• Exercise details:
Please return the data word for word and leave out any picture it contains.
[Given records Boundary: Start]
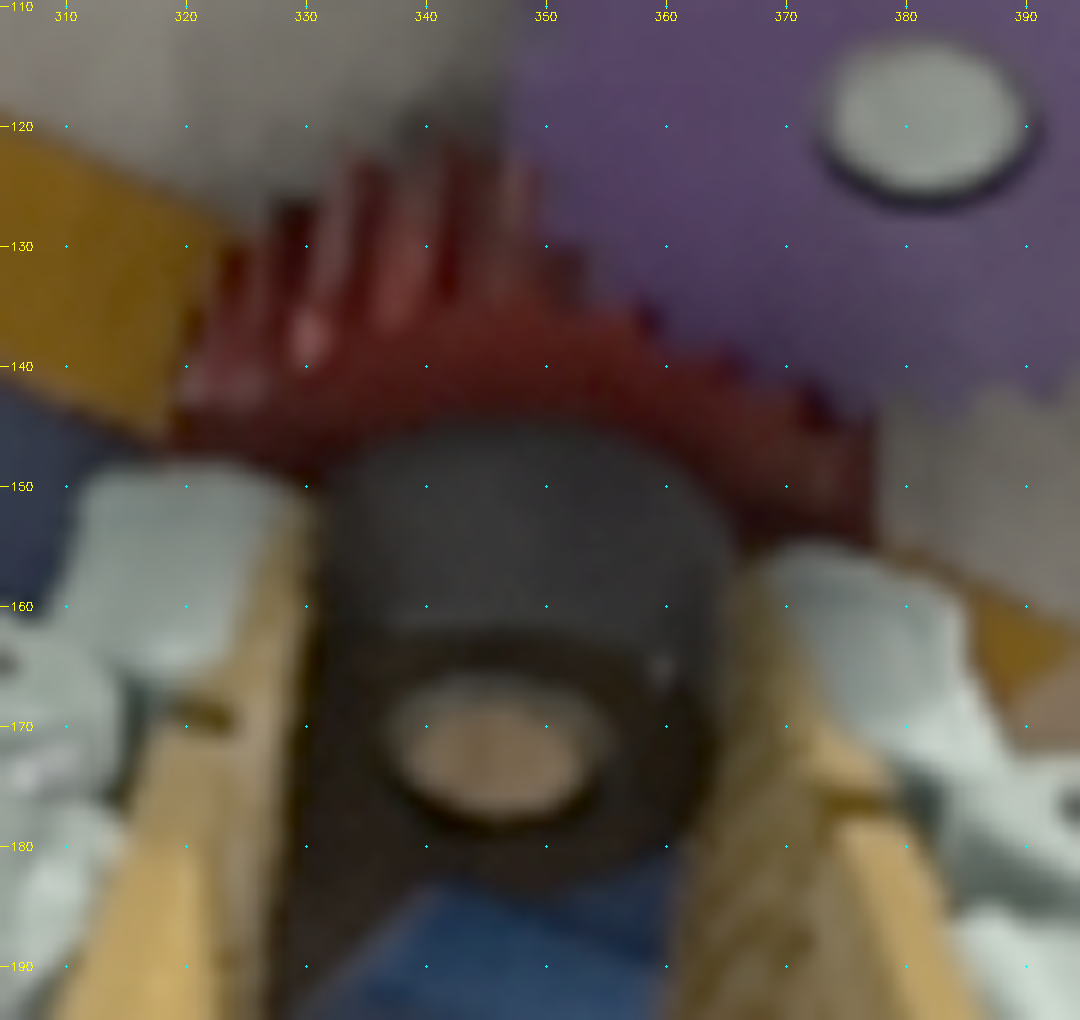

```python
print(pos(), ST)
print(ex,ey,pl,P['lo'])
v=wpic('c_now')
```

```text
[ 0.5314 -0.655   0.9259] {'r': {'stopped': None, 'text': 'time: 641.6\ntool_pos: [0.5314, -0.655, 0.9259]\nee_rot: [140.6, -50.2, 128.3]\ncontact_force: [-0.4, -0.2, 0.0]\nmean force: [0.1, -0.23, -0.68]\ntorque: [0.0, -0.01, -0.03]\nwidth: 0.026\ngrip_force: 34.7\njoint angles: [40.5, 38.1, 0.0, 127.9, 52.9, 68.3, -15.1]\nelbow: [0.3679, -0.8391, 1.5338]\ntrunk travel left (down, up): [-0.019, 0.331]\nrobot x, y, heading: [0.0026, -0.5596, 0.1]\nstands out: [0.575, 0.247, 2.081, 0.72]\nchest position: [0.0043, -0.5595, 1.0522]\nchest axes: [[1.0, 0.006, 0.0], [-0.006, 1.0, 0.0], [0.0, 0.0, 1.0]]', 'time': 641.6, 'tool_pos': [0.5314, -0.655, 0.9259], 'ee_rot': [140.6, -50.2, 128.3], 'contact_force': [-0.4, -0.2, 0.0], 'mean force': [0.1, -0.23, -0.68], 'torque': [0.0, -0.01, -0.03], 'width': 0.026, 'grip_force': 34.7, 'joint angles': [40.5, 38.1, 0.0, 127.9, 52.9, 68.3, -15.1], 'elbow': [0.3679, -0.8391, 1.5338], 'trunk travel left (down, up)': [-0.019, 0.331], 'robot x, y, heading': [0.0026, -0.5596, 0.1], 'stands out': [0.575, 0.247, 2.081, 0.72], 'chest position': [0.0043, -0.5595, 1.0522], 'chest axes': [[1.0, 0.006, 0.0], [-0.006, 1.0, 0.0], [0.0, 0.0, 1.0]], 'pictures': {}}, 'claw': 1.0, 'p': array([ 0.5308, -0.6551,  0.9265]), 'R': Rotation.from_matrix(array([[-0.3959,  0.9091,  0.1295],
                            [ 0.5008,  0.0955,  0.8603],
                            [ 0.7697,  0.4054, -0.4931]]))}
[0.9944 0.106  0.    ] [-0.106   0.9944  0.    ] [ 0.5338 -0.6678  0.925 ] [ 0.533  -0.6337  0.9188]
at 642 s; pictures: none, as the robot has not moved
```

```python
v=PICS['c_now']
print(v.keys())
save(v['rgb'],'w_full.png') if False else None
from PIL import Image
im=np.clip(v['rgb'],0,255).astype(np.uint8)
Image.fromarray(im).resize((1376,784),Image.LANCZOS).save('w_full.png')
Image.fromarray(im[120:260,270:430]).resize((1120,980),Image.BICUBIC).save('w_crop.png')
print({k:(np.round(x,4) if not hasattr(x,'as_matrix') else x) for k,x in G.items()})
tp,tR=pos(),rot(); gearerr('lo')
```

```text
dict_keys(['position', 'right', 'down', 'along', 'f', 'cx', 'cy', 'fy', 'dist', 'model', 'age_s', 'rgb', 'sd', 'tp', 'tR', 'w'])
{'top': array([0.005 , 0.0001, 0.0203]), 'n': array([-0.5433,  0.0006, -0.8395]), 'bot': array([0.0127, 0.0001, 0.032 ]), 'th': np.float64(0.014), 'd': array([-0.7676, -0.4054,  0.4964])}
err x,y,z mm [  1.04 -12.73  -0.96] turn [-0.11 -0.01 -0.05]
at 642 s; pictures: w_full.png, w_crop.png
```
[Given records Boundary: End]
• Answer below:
```python
print(pos(), ST)
print(ex,ey,pl,P['lo'])
v=wpic('c_now')
```

```text
[ 0.5314 -0.655   0.9259] {'r': {'stopped': None, 'text': 'time: 641.6\ntool_pos: [0.5314, -0.655, 0.9259]\nee_rot: [140.6, -50.2, 128.3]\ncontact_force: [-0.4, -0.2, 0.0]\nmean force: [0.1, -0.23, -0.68]\ntorque: [0.0, -0.01, -0.03]\nwidth: 0.026\ngrip_force: 34.7\njoint angles: [40.5, 38.1, 0.0, 127.9, 52.9, 68.3, -15.1]\nelbow: [0.3679, -0.8391, 1.5338]\ntrunk travel left (down, up): [-0.019, 0.331]\nrobot x, y, heading: [0.0026, -0.5596, 0.1]\nstands out: [0.575, 0.247, 2.081, 0.72]\nchest position: [0.0043, -0.5595, 1.0522]\nchest axes: [[1.0, 0.006, 0.0], [-0.006, 1.0, 0.0], [0.0, 0.0, 1.0]]', 'time': 641.6, 'tool_pos': [0.5314, -0.655, 0.9259], 'ee_rot': [140.6, -50.2, 128.3], 'contact_force': [-0.4, -0.2, 0.0], 'mean force': [0.1, -0.23, -0.68], 'torque': [0.0, -0.01, -0.03], 'width': 0.026, 'grip_force': 34.7, 'joint angles': [40.5, 38.1, 0.0, 127.9, 52.9, 68.3, -15.1], 'elbow': [0.3679, -0.8391, 1.5338], 'trunk travel left (down, up)': [-0.019, 0.331], 'robot x, y, heading': [0.0026, -0.5596, 0.1], 'stands out': [0.575, 0.247, 2.081, 0.72], 'chest position': [0.0043, -0.5595, 1.0522], 'chest axes': [[1.0, 0.006, 0.0], [-0.006, 1.0, 0.0], [0.0, 0.0, 1.0]], 'pictures': {}}, 'claw': 1.0, 'p': array([ 0.5308, -0.6551,  0.9265]), 'R': Rotation.from_matrix(array([[-0.3959,  0.9091,  0.1295],
                            [ 0.5008,  0.0955,  0.8603],
                            [ 0.7697,  0.4054, -0.4931]]))}
[0.9944 0.106  0.    ] [-0.106   0.9944  0.    ] [ 0.5338 -0.6678  0.925 ] [ 0.533  -0.6337  0.9188]
at 642 s; pictures: none, as the robot has not moved
```

```python
v=PICS['c_now']
print(v.keys())
save(v['rgb'],'w_full.png') if False else None
from PIL import Image
im=np.clip(v['rgb'],0,255).astype(np.uint8)
Image.fromarray(im).resize((1376,784),Image.LANCZOS).save('w_full.png')
Image.fromarray(im[120:260,270:430]).resize((1120,980),Image.BICUBIC).save('w_crop.png')
print({k:(np.round(x,4) if not hasattr(x,'as_matrix') else x) for k,x in G.items()})
tp,tR=pos(),rot(); gearerr('lo')
```

```text
dict_keys(['position', 'right', 'down', 'along', 'f', 'cx', 'cy', 'fy', 'dist', 'model', 'age_s', 'rgb', 'sd', 'tp', 'tR', 'w'])
{'top': array([0.005 , 0.0001, 0.0203]), 'n': array([-0.5433,  0.0006, -0.8395]), 'bot': array([0.0127, 0.0001, 0.032 ]), 'th': np.float64(0.014), 'd': array([-0.7676, -0.4054,  0.4964])}
err x,y,z mm [  1.04 -12.73  -0.96] turn [-0.11 -0.01 -0.05]
at 642 s; pictures: w_full.png, w_crop.png
```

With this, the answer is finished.